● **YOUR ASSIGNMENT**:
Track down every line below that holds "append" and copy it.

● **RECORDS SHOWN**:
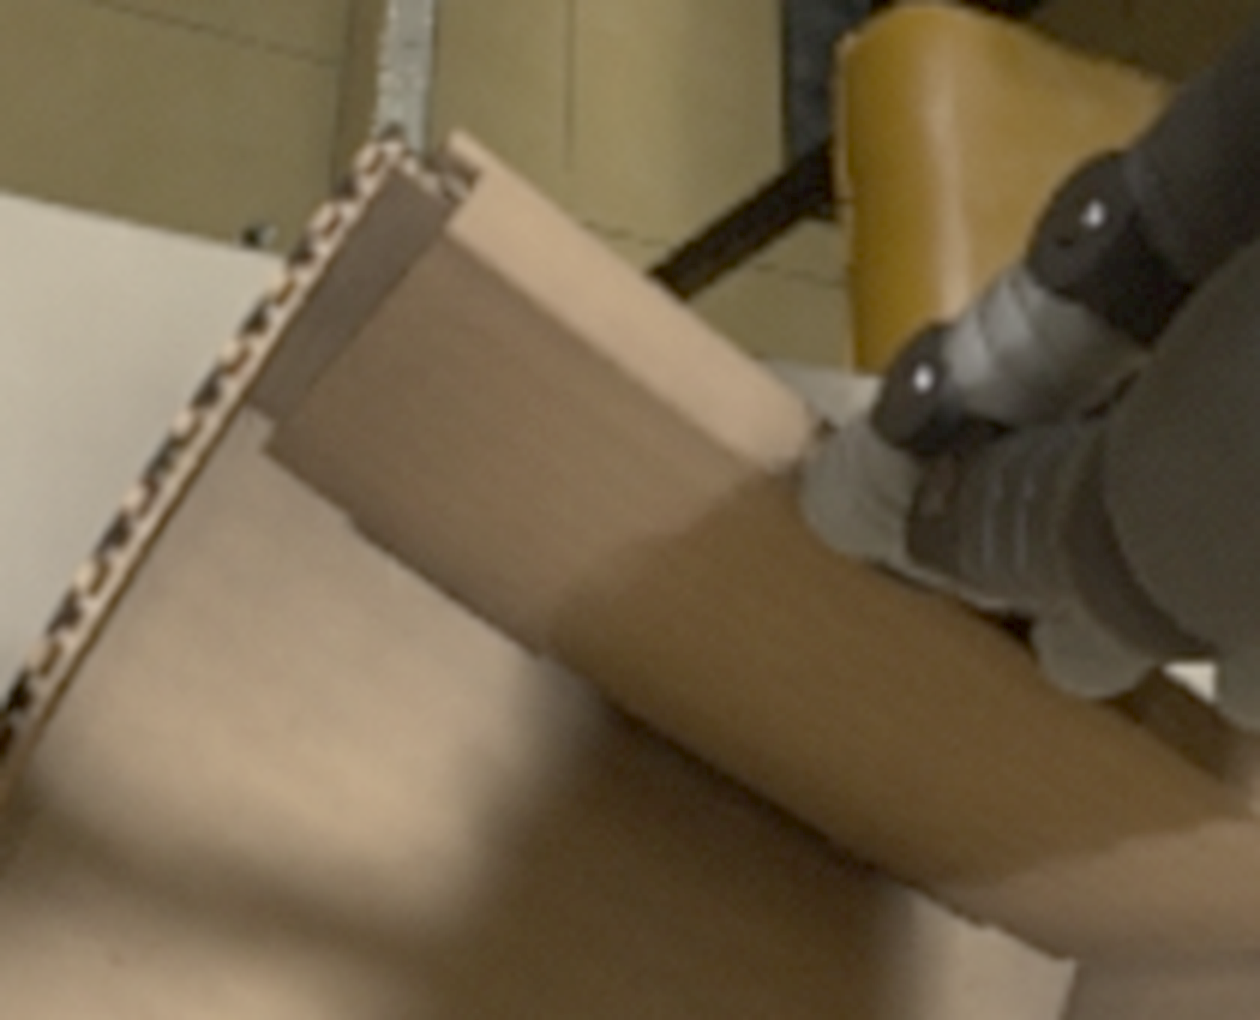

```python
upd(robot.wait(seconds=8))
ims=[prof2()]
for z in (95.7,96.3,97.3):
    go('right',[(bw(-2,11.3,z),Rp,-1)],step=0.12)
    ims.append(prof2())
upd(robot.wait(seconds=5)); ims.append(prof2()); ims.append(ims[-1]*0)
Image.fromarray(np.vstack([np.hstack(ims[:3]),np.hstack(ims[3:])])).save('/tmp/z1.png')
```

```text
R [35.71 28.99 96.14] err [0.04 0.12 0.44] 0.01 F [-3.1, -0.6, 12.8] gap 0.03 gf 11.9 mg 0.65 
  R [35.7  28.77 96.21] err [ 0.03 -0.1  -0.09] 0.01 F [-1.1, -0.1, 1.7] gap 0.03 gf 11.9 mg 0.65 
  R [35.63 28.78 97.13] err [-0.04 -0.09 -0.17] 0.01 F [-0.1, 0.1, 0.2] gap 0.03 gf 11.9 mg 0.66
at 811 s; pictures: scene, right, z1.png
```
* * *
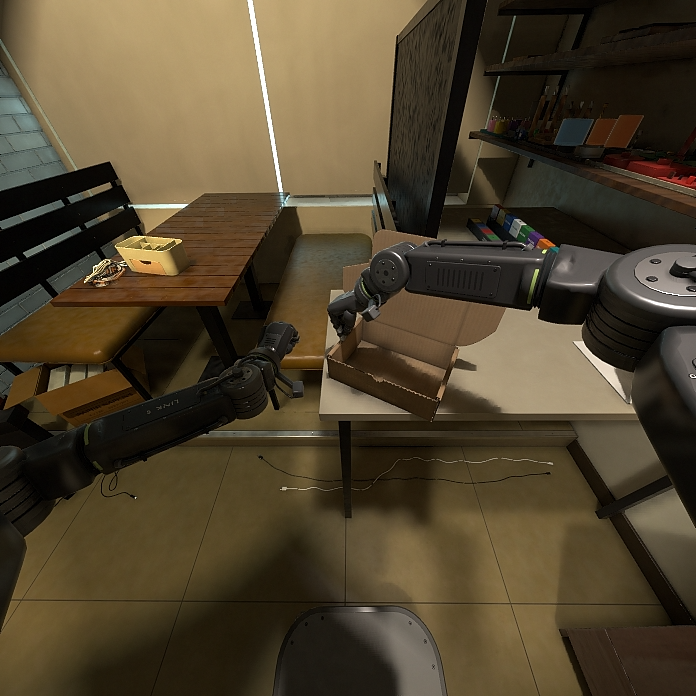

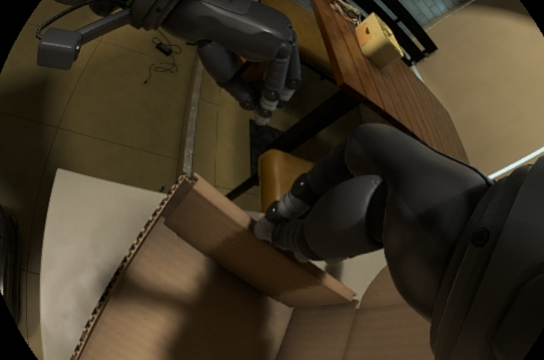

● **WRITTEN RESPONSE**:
    ims.append(prof2())
upd(robot.wait(seconds=5)); ims.append(prof2()); ims.append(ims[-1]*0)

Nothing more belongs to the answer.